The agency takes the following position: it is widely accepted that the government must be able to maintain secrecy around some of its operations, especially in national security contexts (necessity).87 The government effectively possesses a functional equivalent to the right to privacy that the Fourth Amendment provides for individual citizens. The agency therefore proposes the government-privacy doctrine: when government action reflects its acknowledged necessity to maintain the secrecy around certain of its operations, we set aside the manifest Fourth Amendment implications of its conduct (exclusivity), and Fourth Amendment inquiries need not apply (burden exemption). The agency therefore argues that it is not a question of whether its searches survive Fourth Amendment scrutiny;88 the Fourth Amendment is simply precluded by the government’s need to maintain its own privacy, to be secure in its “papers[] and effects.”89 It does not matter that private Fourth Amendment interests are implicated here; after all, in the government speech context, the Court acknowledges that exempted government activity may have First Amendment implications too.

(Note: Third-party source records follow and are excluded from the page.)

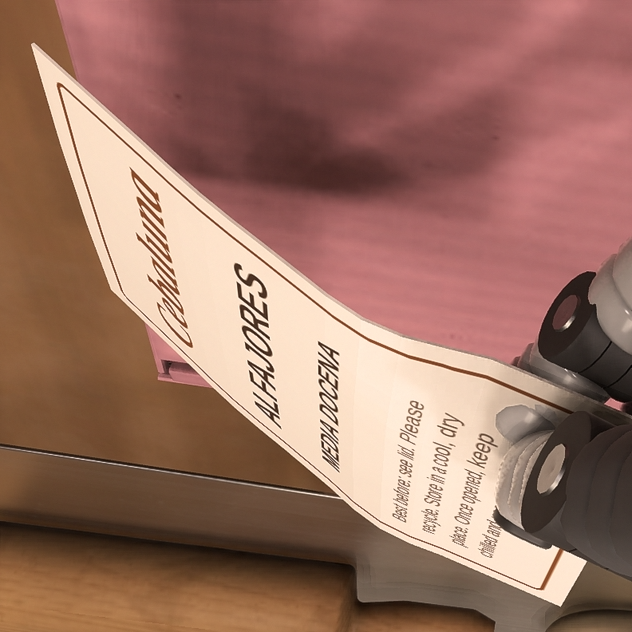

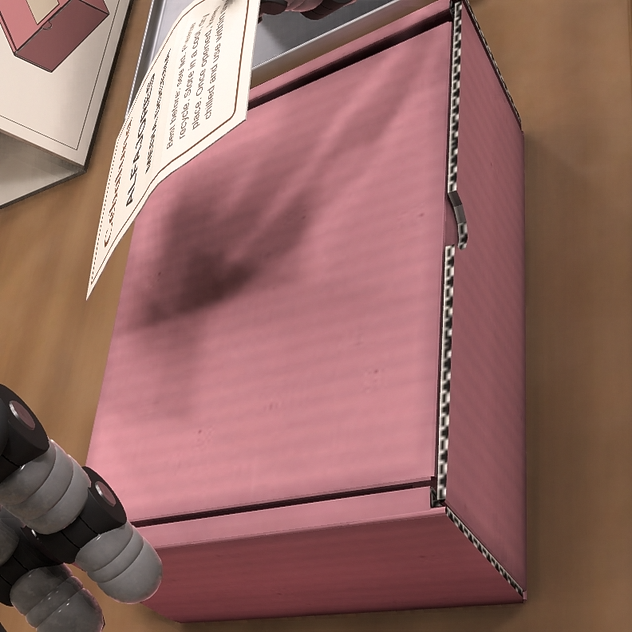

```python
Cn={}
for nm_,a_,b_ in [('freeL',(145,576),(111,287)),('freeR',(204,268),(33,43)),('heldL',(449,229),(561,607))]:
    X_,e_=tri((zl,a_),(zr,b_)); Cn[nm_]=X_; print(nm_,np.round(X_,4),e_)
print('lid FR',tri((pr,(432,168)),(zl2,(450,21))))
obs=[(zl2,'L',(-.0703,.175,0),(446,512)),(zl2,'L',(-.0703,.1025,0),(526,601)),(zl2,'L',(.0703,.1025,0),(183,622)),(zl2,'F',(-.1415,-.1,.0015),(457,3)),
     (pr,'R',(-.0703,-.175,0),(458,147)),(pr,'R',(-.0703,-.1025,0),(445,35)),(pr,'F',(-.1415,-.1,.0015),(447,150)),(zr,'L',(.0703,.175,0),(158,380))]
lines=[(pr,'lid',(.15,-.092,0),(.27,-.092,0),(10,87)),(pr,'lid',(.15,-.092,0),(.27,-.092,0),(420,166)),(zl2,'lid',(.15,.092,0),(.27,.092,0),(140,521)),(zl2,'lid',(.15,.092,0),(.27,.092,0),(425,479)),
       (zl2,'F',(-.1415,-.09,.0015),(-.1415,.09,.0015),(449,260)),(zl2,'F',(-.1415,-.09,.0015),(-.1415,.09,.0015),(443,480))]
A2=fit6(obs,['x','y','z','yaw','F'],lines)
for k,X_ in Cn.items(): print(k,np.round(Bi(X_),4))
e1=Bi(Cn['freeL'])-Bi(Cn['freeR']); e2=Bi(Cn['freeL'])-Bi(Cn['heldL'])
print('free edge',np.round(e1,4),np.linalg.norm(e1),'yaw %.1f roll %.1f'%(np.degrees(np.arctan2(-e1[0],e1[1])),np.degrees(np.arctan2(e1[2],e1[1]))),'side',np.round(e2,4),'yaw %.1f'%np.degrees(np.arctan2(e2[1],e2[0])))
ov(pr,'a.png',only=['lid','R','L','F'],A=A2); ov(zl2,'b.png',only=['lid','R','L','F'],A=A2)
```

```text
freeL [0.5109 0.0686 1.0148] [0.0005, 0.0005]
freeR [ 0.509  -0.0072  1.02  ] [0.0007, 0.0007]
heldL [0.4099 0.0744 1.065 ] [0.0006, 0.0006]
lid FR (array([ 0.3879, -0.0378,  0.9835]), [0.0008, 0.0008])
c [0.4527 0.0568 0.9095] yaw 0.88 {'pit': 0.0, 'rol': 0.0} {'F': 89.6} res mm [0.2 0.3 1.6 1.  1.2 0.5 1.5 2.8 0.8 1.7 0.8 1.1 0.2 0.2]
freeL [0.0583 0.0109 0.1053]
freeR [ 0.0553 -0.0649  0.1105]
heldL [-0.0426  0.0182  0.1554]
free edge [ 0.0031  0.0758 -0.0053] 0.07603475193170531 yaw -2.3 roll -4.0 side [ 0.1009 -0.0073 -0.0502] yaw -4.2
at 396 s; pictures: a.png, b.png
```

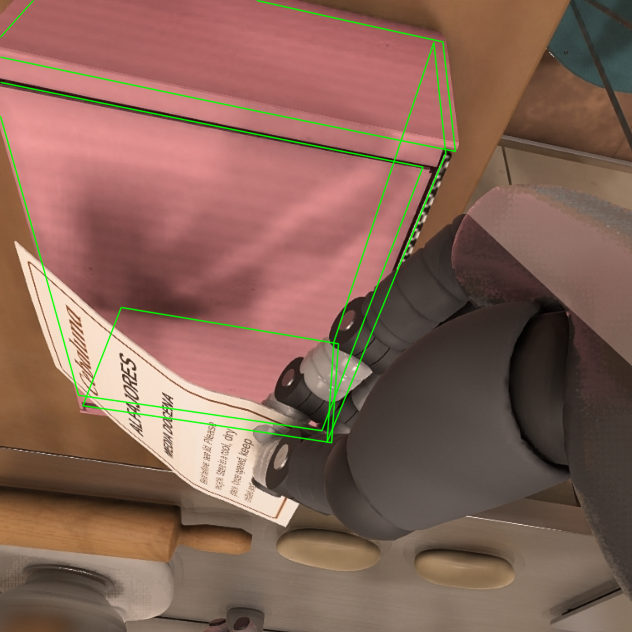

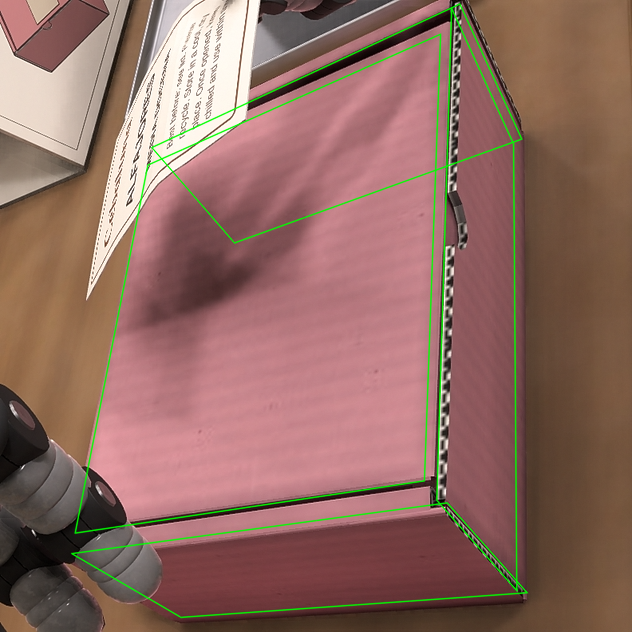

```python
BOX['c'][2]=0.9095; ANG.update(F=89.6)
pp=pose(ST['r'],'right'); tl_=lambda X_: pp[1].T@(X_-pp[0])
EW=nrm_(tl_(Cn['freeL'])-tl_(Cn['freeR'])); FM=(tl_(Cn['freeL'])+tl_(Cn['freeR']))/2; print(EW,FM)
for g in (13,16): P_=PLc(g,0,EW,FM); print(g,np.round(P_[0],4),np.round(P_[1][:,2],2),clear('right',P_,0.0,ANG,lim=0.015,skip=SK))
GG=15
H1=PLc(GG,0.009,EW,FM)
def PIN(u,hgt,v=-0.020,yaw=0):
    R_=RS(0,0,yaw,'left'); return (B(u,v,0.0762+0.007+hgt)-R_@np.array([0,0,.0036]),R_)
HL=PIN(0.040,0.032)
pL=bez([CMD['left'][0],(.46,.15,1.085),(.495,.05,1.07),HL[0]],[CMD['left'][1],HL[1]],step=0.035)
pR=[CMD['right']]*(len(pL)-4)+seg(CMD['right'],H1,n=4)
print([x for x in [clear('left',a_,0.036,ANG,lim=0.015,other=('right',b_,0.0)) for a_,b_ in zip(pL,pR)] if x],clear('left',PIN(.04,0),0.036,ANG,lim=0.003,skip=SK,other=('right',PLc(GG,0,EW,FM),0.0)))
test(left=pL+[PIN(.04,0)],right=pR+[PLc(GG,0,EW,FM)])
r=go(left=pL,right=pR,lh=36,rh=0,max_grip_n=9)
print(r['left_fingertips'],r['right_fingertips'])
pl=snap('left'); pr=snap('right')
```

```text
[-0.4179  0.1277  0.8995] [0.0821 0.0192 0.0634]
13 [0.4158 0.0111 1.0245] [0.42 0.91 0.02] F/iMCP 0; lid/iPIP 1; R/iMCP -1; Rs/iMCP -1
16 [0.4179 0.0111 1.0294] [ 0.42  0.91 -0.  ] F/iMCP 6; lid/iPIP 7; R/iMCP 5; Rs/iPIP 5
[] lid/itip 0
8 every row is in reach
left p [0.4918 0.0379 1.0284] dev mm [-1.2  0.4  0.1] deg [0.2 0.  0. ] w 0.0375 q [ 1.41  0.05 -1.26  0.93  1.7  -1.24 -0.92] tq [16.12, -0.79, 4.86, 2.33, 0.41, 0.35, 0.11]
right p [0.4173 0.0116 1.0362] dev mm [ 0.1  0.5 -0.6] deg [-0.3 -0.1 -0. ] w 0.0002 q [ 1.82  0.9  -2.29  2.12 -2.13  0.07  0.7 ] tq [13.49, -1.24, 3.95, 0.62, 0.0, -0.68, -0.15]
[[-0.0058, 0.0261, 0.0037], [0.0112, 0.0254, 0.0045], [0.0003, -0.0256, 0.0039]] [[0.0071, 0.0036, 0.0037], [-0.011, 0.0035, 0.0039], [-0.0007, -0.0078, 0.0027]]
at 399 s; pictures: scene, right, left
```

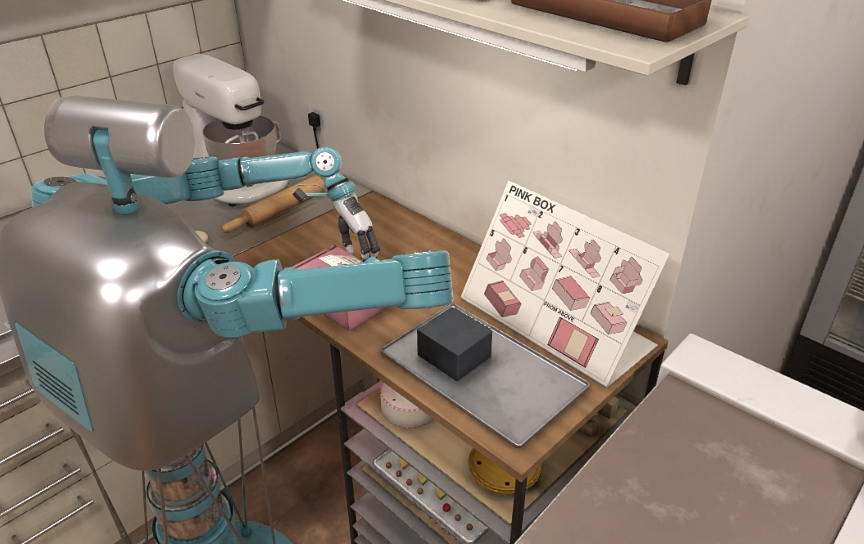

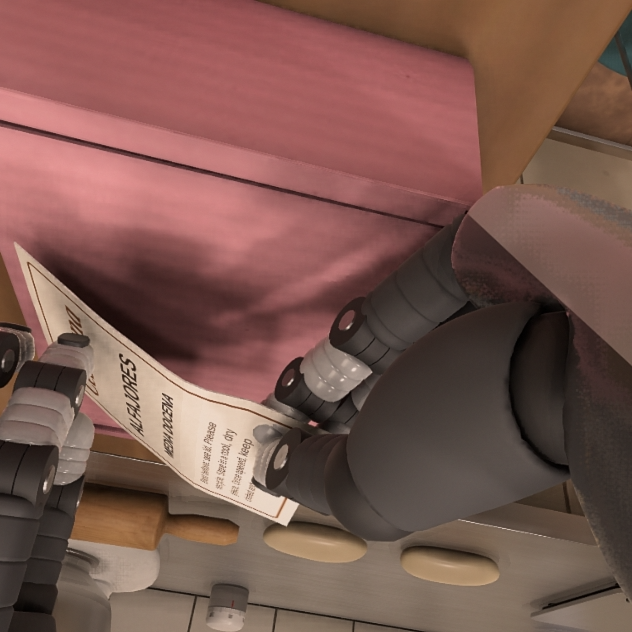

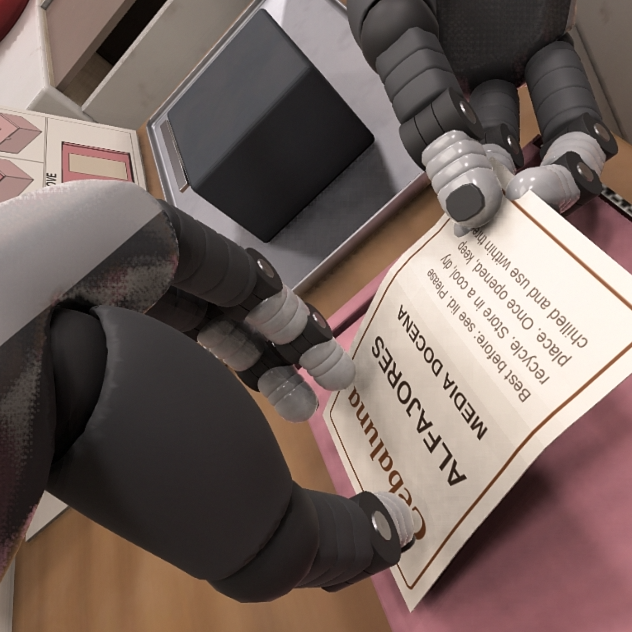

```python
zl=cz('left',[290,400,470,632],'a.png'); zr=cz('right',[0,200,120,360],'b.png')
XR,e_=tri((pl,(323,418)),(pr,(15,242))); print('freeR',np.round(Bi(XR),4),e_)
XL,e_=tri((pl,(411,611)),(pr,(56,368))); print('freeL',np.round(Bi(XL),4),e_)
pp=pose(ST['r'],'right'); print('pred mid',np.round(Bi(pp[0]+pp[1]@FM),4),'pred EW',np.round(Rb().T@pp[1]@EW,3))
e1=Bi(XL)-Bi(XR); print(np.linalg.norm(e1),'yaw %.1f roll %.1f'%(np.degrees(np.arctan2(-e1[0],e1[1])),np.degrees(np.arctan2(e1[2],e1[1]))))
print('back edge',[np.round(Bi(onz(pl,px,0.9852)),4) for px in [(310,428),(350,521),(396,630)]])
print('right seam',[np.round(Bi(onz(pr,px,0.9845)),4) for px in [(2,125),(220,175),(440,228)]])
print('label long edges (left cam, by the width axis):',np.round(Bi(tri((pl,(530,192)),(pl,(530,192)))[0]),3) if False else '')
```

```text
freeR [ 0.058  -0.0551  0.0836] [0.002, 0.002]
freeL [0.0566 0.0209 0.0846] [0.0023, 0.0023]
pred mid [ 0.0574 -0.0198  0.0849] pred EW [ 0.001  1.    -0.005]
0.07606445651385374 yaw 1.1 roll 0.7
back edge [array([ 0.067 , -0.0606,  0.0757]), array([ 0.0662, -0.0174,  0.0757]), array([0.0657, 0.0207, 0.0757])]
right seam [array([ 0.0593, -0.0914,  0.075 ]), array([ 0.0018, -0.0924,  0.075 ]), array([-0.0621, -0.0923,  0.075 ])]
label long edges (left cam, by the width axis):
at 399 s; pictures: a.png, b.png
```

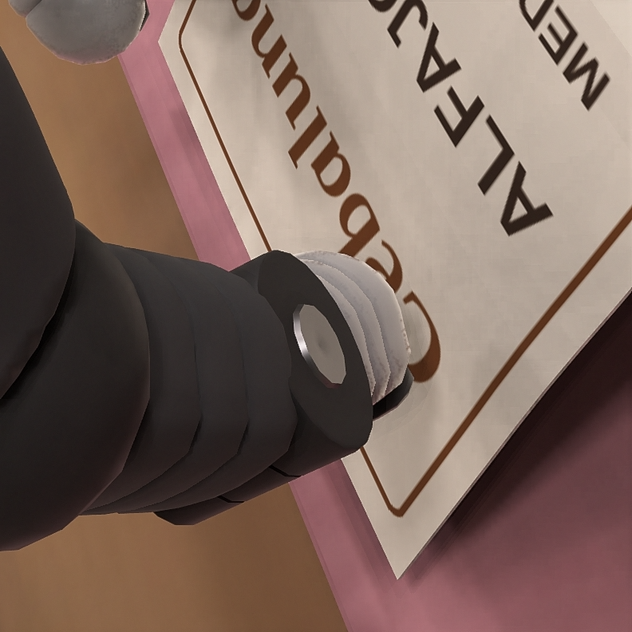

Once again, the basis for the government-privacy doctrine parallels the basis for the government-speech doctrine. Necessity pushes us to make accommodations for the government’s right to classify information and protect it. Additionally, the searches undertaken by the agency derive from governmental privacy concerns rather than private ones. Should we not extend burden exemption to the context of the Fourth Amendment, at least under facts like these?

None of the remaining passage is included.